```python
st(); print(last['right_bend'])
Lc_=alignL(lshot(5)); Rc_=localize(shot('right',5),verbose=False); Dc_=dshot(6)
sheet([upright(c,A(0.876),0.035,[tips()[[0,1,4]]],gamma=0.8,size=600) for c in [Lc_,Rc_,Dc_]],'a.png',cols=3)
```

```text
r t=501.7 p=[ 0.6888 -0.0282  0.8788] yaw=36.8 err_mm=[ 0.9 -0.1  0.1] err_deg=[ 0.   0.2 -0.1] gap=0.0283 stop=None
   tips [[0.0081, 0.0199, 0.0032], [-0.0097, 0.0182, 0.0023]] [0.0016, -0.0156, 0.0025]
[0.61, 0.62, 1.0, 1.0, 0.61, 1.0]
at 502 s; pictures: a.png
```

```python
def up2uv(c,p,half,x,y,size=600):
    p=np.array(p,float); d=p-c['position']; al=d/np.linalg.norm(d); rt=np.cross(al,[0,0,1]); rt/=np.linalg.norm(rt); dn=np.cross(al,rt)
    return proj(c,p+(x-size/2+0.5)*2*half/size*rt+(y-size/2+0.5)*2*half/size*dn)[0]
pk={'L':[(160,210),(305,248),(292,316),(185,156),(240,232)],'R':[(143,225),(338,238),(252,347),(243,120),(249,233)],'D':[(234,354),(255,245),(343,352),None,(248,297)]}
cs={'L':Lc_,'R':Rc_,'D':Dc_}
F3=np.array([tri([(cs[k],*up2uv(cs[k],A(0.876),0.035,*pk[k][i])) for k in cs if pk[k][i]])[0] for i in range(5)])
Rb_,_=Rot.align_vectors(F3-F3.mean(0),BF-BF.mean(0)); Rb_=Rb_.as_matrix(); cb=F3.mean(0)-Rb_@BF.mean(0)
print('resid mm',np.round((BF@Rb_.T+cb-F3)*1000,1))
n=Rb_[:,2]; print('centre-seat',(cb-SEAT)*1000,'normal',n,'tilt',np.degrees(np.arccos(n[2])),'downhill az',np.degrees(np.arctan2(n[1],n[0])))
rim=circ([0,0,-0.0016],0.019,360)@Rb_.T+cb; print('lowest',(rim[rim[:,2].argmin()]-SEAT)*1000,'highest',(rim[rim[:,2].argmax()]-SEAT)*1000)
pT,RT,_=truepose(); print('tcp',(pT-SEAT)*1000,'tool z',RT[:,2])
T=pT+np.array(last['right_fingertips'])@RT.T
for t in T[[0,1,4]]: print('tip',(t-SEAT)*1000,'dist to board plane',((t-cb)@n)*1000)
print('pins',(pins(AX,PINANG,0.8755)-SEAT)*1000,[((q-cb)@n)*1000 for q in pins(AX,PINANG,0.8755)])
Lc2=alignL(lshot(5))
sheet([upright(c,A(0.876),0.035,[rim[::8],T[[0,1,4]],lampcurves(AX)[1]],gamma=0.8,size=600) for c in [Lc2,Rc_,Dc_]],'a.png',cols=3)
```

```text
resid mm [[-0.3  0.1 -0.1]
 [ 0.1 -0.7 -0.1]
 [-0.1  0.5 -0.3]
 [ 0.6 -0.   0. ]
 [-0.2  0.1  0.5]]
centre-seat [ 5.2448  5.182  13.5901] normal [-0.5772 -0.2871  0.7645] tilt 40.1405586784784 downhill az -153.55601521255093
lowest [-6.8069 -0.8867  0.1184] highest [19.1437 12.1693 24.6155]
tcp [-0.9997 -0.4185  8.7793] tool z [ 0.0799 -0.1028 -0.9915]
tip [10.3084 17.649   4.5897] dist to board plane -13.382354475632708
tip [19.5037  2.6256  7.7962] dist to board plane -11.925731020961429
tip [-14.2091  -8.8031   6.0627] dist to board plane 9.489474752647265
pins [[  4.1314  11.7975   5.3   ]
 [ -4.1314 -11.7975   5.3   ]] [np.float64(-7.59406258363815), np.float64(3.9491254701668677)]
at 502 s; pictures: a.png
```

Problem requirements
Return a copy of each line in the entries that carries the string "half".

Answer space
def up2uv(c,p,half,x,y,size=600):
    return proj(c,p+(x-size/2+0.5)*2*half/size*rt+(y-size/2+0.5)*2*half/size*dn)[0]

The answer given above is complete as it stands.